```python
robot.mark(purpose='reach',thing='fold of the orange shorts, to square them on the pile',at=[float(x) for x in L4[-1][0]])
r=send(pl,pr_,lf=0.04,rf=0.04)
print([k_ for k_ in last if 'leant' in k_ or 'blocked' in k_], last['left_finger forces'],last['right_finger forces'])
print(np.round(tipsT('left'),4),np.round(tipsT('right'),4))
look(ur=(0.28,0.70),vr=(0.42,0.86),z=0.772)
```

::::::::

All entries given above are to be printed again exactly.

```python
robot.mark(purpose='reach',thing='fold of the orange shorts, to square them on the pile',at=[float(x) for x in L4[-1][0]])
r=send(pl,pr_,lf=0.04,rf=0.04)
print([k_ for k_ in last if 'leant' in k_ or 'blocked' in k_], last['left_finger forces'],last['right_finger forces'])
print(np.round(tipsT('left'),4),np.round(tipsT('right'),4))
look(ur=(0.28,0.70),vr=(0.42,0.86),z=0.772)
```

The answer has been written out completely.